三角型のパックは正式には「テトラ・クラシック」といいます。『テトラパック』というスウェーデンの企業が1952年に開発したもので、シンプルな形状で製造がしやすく、必要とする材料をムダなく利用できるので世界中で使われるようになりました。低コストで製造できることから、飲料だけでなくお菓子のパッケージなどさまざまな商品で今もよく使われているデザインです。
日本乳業協会に取材したところ、日本には1956年に紹介され、すぐに協同乳業が製造を開始しました。しかし、当時はまだ冷蔵庫が普及しておらず導入が早すぎたそうです。その後、1964年の東京オリンピックの選手村で提供され、1966年に鳥取県で給食に導入されました。そこから全国に広がったそうです。またスーパーマーケットの登場も紙容器の普及につながったといいます。
しかし、三角パックの牛乳はその特殊な形状から積み上げることが難しく、また搬送するのに六角形の専用ケースが必要になるなど、輸送効率の悪さが大きなネックでした。そのため1980年ごろに現在多く見掛けるブリックタイプ(四角い形状)の牛乳が広く使われるようになり、三角パックの牛乳は給食から姿を消しました。
給食で使われなくなってからもテトラ・クラシックの飲料は製造され続けてきましたが、2004年ごろに完全に製造中止となりました。その理由は、機械のメンテナンスが不可能になったことです。実は1999年にメーカーが機械の製造を終了しており、これ以上部品の供給や機械のメンテナンスが続けられないということで、最後まで生産していた3社が同時に中止したのだそうです。
国内では2004年に製造中止となった三角パックの飲料ですが、2014年に一度アルミ入りの常温保存ができる新容器として復刻したものの現在は市場に出ていません。ただ、「ポリエチレン製」の三角パックの牛乳なら、北海道の株式会社べつかい乳業興社と北海道酪農公社の2社が製造しています。現地での購入やお取り寄せのほか、デパートやスーパーの北海道フェアなどでも手に入ります。コンビニで売っていることもあるので、懐かしい三角の牛乳を試したい人にはお薦めです。

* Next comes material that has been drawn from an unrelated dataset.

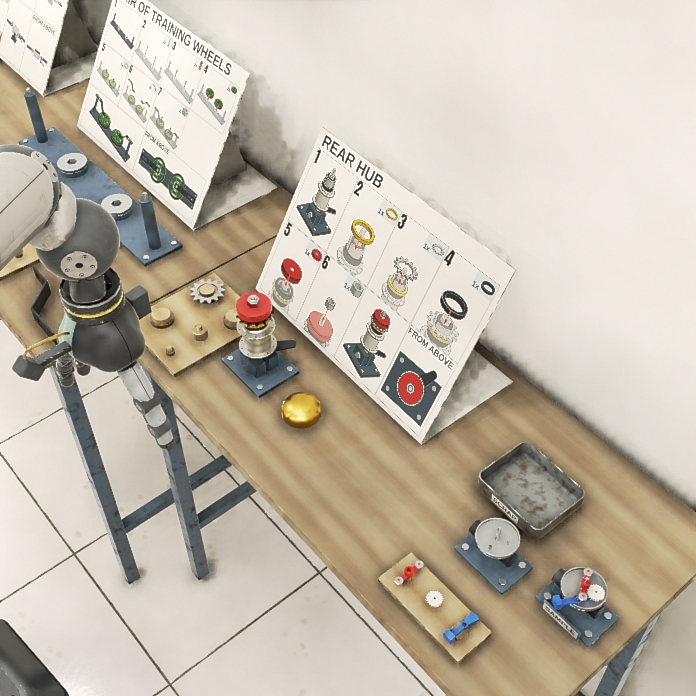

生産効率の良さから爆発的に広まるも、運送効率の悪さがネックとなって廃れてしまったテトラパックの牛乳。その歴史をたどると、給食で使われたのはわずか10年ちょっとと、あまり長くありませんでした。それでも、多くの人の記憶に残っているのはすごいことですよね。上述のように、ポリエチレン製の三角パックの牛乳なら今でも手に入るので、興味がある人は試してみるといいですね。